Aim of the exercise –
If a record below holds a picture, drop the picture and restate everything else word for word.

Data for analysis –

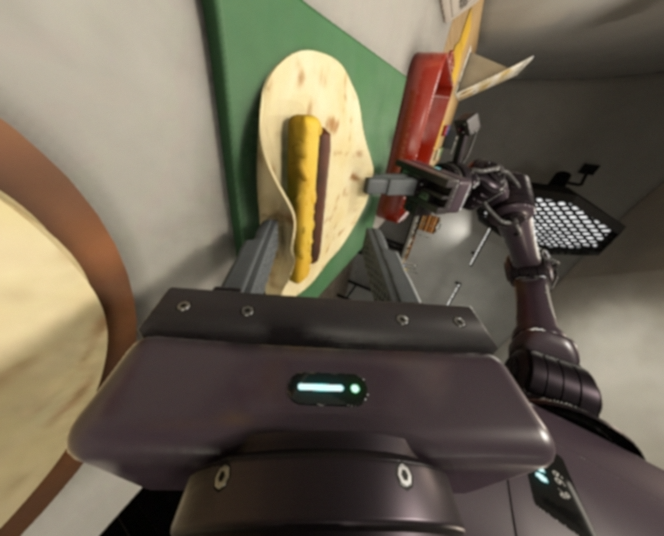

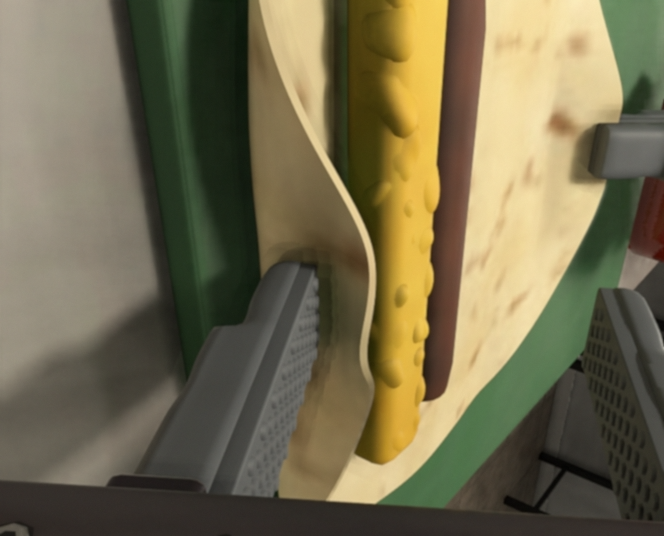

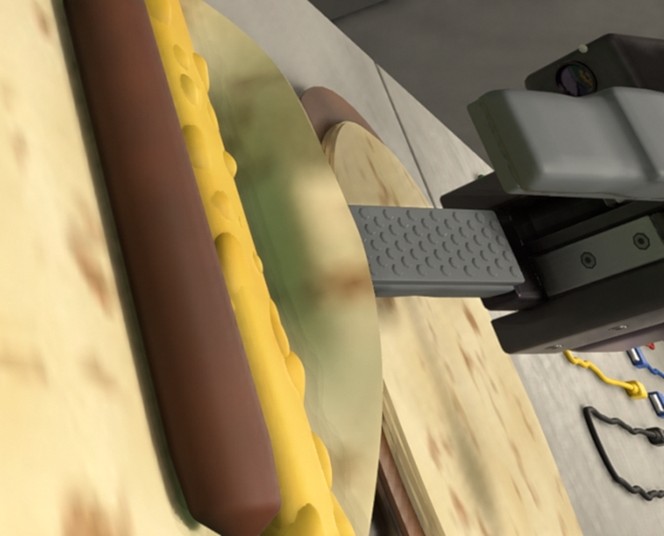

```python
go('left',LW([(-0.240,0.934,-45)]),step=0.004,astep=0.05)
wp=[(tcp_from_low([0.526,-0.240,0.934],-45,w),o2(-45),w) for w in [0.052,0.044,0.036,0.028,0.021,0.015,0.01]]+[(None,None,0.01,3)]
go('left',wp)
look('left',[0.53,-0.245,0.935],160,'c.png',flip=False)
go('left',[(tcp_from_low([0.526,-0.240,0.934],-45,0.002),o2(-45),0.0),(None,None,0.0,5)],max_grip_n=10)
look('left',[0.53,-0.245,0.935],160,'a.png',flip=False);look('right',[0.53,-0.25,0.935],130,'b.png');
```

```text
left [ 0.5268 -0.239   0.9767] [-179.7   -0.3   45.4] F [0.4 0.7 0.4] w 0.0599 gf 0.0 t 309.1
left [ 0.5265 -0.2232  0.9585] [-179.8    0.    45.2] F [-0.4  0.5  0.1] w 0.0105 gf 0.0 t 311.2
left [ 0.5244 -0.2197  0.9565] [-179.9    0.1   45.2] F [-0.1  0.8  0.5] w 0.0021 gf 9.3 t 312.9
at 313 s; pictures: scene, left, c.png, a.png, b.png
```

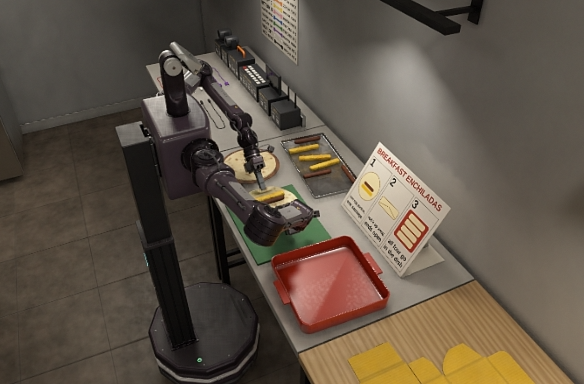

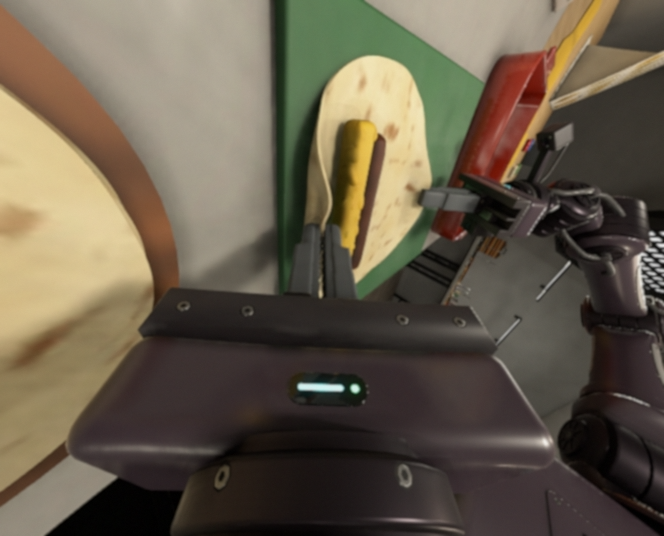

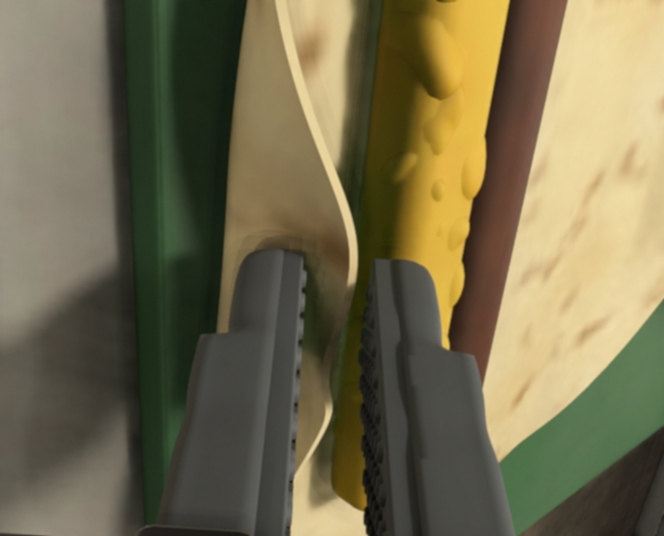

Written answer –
```python
go('left',LW([(-0.240,0.934,-45)]),step=0.004,astep=0.05)
wp=[(tcp_from_low([0.526,-0.240,0.934],-45,w),o2(-45),w) for w in [0.052,0.044,0.036,0.028,0.021,0.015,0.01]]+[(None,None,0.01,3)]
go('left',wp)
look('left',[0.53,-0.245,0.935],160,'c.png',flip=False)
go('left',[(tcp_from_low([0.526,-0.240,0.934],-45,0.002),o2(-45),0.0),(None,None,0.0,5)],max_grip_n=10)
look('left',[0.53,-0.245,0.935],160,'a.png',flip=False);look('right',[0.53,-0.25,0.935],130,'b.png');
```

```text
left [ 0.5268 -0.239   0.9767] [-179.7   -0.3   45.4] F [0.4 0.7 0.4] w 0.0599 gf 0.0 t 309.1
left [ 0.5265 -0.2232  0.9585] [-179.8    0.    45.2] F [-0.4  0.5  0.1] w 0.0105 gf 0.0 t 311.2
left [ 0.5244 -0.2197  0.9565] [-179.9    0.1   45.2] F [-0.1  0.8  0.5] w 0.0021 gf 9.3 t 312.9
at 313 s; pictures: scene, left, c.png, a.png, b.png
```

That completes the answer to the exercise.